Itália quer vender reservas de ouro para baixar o défice. Intenção deverá embater no BCE

O Governo está a medir o pulso ao mercado, mas há vários entraves. Os bancos centrais poderão tentar travar a operação e, caso avance, deverá criar medo entre os investidores.

Itália estará a considerar a venda das reservas de ouro que detém no banco central para diminuir o défice. A notícia foi avançada esta terça-feira pelo jornal italiano La Stampa e o vice-primeiro-ministro Matteo Salvini já admitiu que a hipótese não está excluída. A operação de alienação de parte das reservas de ouro é vista como perigosa para a confiança dos investidores no país e deverá criar um novo conflito entre Itália e as instituições europeias.

O Governo italiano estará a pensar usar as reservas de ouro no Bankitalia para evitar um desvio orçamental este ano e o aumento de impostos em 2020. A forma de financiamento do Estado é controversa — e já vista como possibilidade em outros países em crise –, mas poderá ser uma hipótese para fazer face às reformas altamente dispendiosas promovidas pela coligação formada pelos partidos Lega e 5 Stelle. “Pode ser uma ideia interessante”, disse Salvini, esta terça-feira em Roma, quando questionado sobre o assunto.

Itália tinha, em dezembro do ano passado, as terceiras maiores reservas de ouro do mundo. São 2.451,8 toneladas que estão paradas nos cofres do Bankitalia há 20 anos. O volume — equivalente a cerca de 100 mil milhões de dólares, de acordo com as contas do La Stampa — é apenas superado pelas reservas dos EUA e da Alemanha.

No entanto, a ideia de colocar parte dos lingotes e moedas de ouro italianos no mercado deverá encontrar várias dificuldades. “As regras delineadas no Acordo do Ouro do Banco Central permitiriam apenas possíveis vendas no último trimestre deste ano, a tempo para o próximo orçamento do Governo italiano, que será apresentado em outubro de 2019. Mas o Governo teria de criar uma estrutura legal para fazê-lo, o que exige que estabeleçam quem é o proprietário legal desse ouro: é o Bankitalia ou o povo italiano? Esta é uma área cinzenta dentro do sistema legal italiano, que pode revelar-se um primeiro soluço”, explicou Carlo Alberto de Casa, analista-chefe da corretora ActivTrades.

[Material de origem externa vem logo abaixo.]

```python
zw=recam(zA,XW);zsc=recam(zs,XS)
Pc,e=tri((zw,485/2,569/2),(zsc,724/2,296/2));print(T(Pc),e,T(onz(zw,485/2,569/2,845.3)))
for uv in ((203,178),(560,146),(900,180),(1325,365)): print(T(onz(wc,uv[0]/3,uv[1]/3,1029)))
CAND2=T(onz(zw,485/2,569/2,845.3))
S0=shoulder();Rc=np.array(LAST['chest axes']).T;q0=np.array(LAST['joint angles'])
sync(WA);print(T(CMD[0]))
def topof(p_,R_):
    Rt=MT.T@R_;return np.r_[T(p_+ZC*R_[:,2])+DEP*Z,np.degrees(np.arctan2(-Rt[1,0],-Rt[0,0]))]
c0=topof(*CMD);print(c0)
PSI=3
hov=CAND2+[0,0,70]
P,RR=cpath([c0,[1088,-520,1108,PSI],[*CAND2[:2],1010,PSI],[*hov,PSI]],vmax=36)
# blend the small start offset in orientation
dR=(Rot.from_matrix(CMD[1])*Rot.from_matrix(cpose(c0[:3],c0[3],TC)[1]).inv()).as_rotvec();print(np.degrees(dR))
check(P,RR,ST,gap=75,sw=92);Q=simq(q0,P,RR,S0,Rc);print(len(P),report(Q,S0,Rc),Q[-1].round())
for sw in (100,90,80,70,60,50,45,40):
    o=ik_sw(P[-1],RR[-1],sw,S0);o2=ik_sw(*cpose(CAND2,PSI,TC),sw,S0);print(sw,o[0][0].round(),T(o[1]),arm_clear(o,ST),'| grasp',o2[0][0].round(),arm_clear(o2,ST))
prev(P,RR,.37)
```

Salvini não explicou como é que o Governo pretende resolver esta questão, mas defendeu que o “ouro é propriedade do povo italiano e de mais ninguém”, nas mesmas declarações, citadas pela Reuters. Sinalizando que poderá ir contra o banco central, o vice-primeiro-ministro afirmou que foi o Bankitalia que falhou na prevenção da crise bancária do país.

Mas este não seria o único problema de Itália. “O Governo também necessitaria de algum apoio da administração do Bankitalia e possivelmente do Banco Central Europeu (BCE), que poderia, ao abrigo do estatuto do BCE e de vários tratados europeus, opor-se a essa venda. Além disso, uma venda quase certamente assustaria os mercados financeiros. Os participantes do mercado provavelmente interpretariam esta medida como um sinal de perigo, marcando claramente a direção controversa que este Governo pretende seguir”, sublinhou Alberto de Casa.

O analista acrescenta que, caso a operação avance, a dívida italiana deverá sofrer pressão em mercado secundário. “O ouro da Itália é um forte porto seguro para o país nas mãos do Bankitalia, impedindo o país (e marginalmente a UE) de ataques especulativos. A venda das reservas de ouro seria vista por muitos como uma interferência política ilícita na independência do Banco Central, que, como citado pelo ex-governador do Bankitalia, Salvatore Rossi, em 2013, deveria ter a capacidade de (agir) como o responsável último pela estabilidade das finanças domésticas”, acrescentou.